そのため、この婚活イベントには、おばちゃんたちにお節介役として来てもらっており、こうした参加者の背中をどんどん押してもらった。このおばちゃんたちのイベント内での動きには、婚活のプロである委託事業者もびっくりし、感心していた。

おばちゃんたちの活躍もあって、イベントはある程度の交流が進んだが、やはり大規模パーティーでは相当な仕掛けをしないと参加者が盛り上がらないことを実感したイベントとなった。

ちなみにこのおばちゃんたちの活躍は、取材に来ていた日テレとテレ朝の翌日の情報番組で取り上げられたこともあり、県だけでなく、おばちゃんたちのところにも問い合わせが殺到した。

ほとんどが、「うちの息子にもいい人を紹介してほしい」という母親からの電話であった。

参加者が100名以上の大規模婚活イベント

マッチングのないイベントは盛り上がらない

婚活イベントの最後は男女のマッチングといきたいところだが、実は最初のこいのわイベントではマッチングを行っていない。
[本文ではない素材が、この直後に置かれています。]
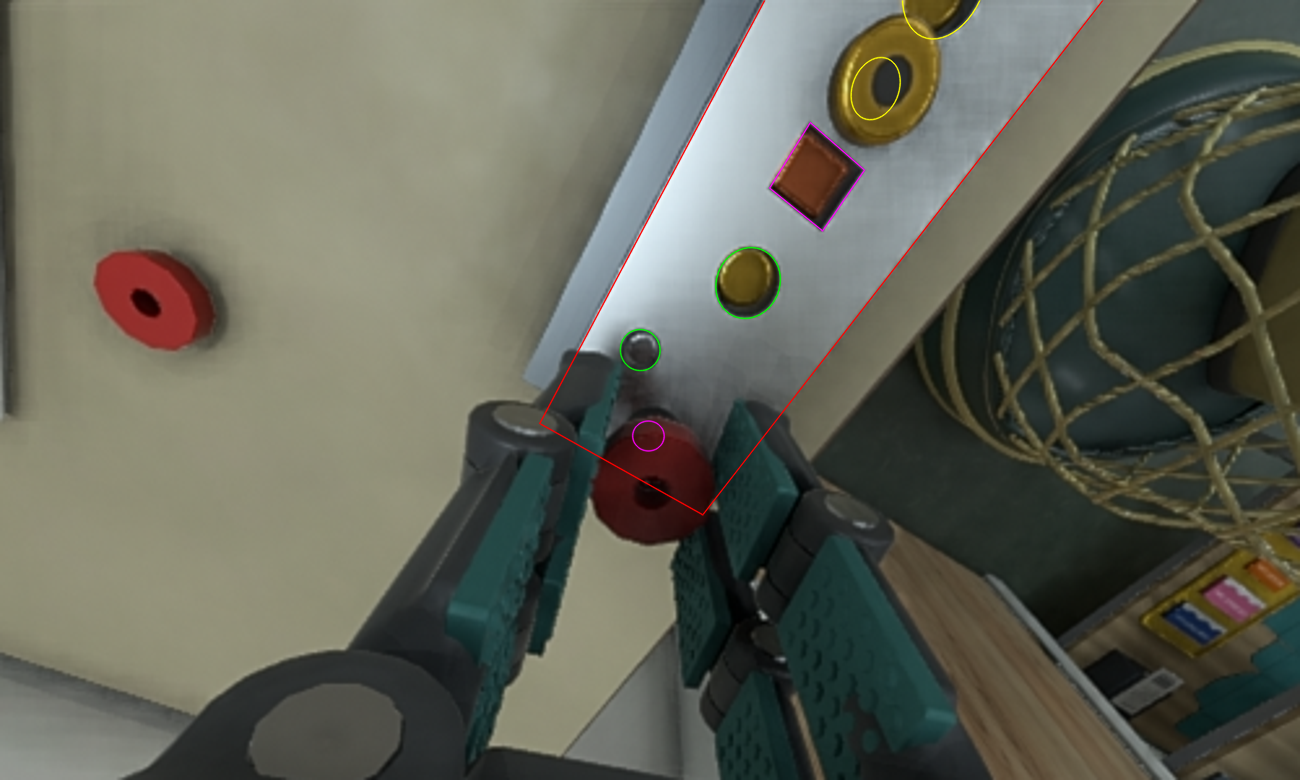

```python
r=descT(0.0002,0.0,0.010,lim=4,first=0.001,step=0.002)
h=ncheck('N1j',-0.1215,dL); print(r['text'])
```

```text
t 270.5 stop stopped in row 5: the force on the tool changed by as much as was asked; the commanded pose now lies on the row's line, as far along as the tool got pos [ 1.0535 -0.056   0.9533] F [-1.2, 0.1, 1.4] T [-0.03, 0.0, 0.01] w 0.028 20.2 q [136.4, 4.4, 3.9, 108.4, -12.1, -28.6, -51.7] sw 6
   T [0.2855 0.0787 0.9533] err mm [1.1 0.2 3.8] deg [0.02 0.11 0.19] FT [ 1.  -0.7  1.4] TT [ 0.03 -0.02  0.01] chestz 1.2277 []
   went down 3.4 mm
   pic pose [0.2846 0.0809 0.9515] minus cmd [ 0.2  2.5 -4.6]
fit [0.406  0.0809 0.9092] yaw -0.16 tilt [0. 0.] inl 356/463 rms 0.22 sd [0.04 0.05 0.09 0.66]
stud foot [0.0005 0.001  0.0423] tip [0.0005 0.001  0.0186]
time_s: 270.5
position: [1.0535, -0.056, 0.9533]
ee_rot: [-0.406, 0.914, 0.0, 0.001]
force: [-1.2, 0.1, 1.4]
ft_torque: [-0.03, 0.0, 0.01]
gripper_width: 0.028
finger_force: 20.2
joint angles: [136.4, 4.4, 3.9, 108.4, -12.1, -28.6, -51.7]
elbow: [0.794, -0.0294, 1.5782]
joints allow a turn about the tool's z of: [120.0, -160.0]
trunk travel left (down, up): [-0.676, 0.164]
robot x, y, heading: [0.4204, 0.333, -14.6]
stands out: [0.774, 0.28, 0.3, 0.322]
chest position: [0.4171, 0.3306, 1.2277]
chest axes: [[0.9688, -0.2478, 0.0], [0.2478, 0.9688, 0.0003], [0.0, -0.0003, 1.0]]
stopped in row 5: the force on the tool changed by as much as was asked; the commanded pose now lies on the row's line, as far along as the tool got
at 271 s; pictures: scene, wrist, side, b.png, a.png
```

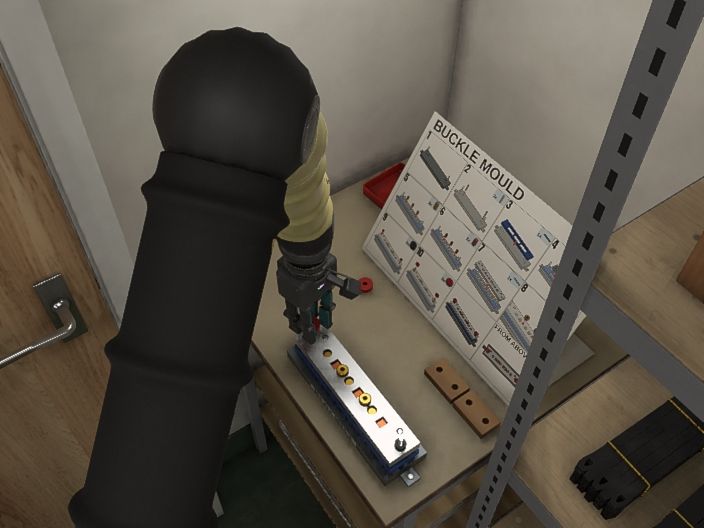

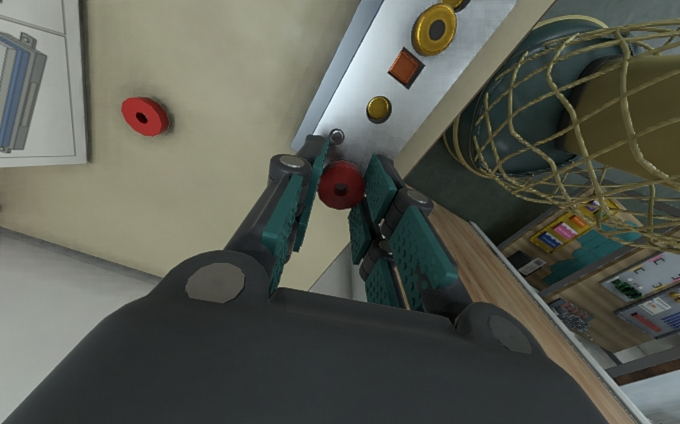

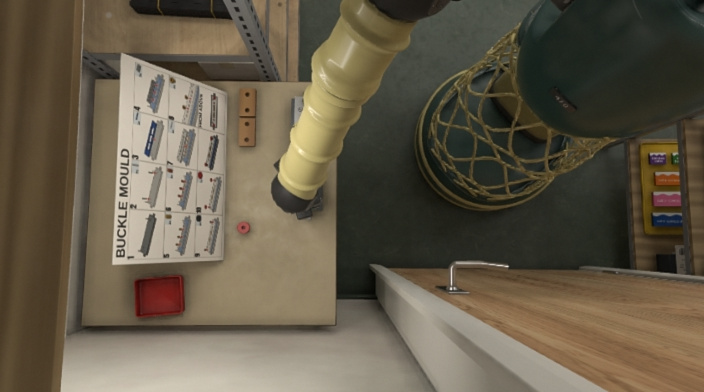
マッチングの代わりに、自分の氏名と連絡先を書いたカードを気の合った異性と交換する時間をイベントの終わりに設定していた。

でもそもそもおばちゃんたちのお節介がないと動けない人たちがこのカードを使えるわけもなく、まったく盛り上がらなかった。もちろん準備していたこのカードも大量に余ることになってしまった。

こいのわのミッションは独身男女の出会いの場づくりであったため、最初はマッチングを行う予定がなかったが、おばちゃんたちの婚活イベントを視察してから、やはり婚活イベントにはマッチングが必須だと感じていた。
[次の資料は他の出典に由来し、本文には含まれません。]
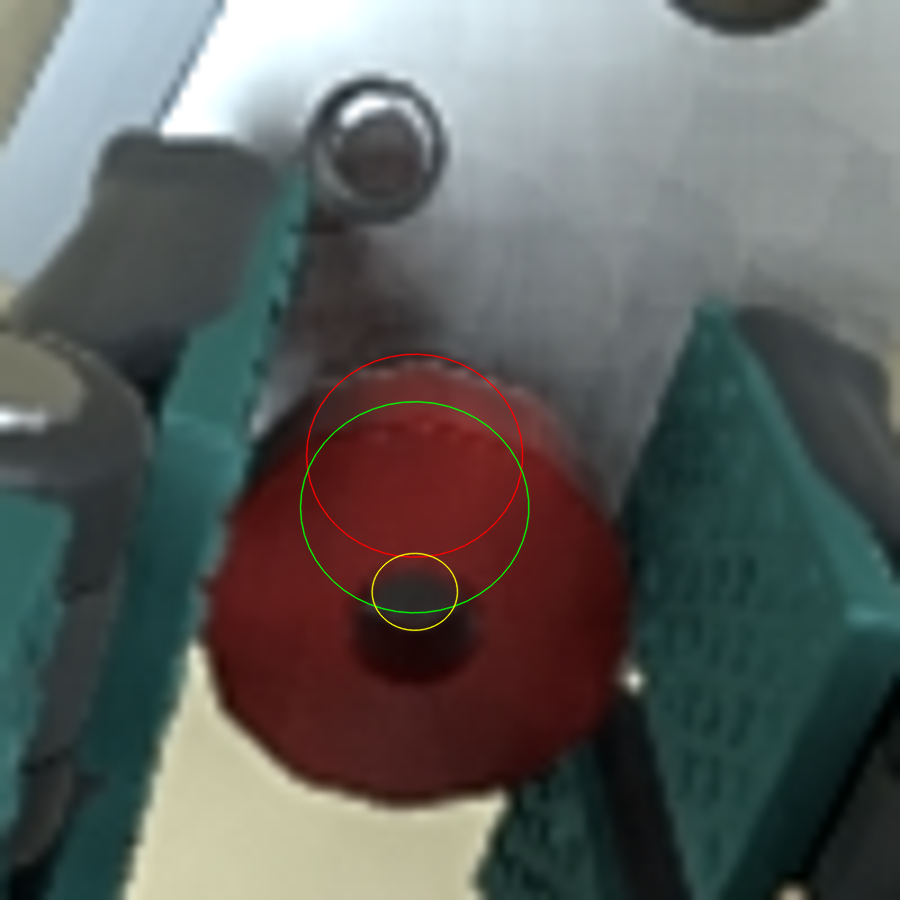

そのため、このイベント企画時にマッチングをやってみたいと提案したものの、委託事業者からは10名以上のマッチングは集計に時間がかかるため不可能だと言われて諦めてしまっていた。

しかし、実際に婚活イベントを実施してみて、やはりイベントの最後にマッチングがないと盛り上がらないと感じ、次のイベントからは時間がかかってもマッチングを実施してみようということとなった。

<初めてのこいのわイベントの進行>
 16:30 受付開始
 17:00 イベント開始
 17:10 フリータイム開始(19:00まで)
 17:30 グループ対抗クイズ(クイズ後はフリータイム続行)
 18:00   〃
 18:30   〃
 19:00 自己紹介カードの交換
 19:30 イベント終了

2回目の婚活イベントはBBQ

1回目の失敗をすべて修正し、婚活イベントは大成功

失敗した大規模婚活パーティーの1ヶ月後に2回目のこいのわイベントを開催した。2回目の婚活イベントは男女各30人定員の郊外のワイナリーでのBBQ婚活イベントであった。

このイベントは比較的少人数での開催であったため、おばちゃんの婚活イベントで見てやってみたかった1対1トークタイム、フリータイム、マッチングタイムと婚活イベントの王道の流れを行ってみた。

初めて実施したマッチングタイムでは、参加者に配布したマッチングカードに気になる異性の番号を二人まで書けるようにして、参加者から回収後、スタッフで集計を行った。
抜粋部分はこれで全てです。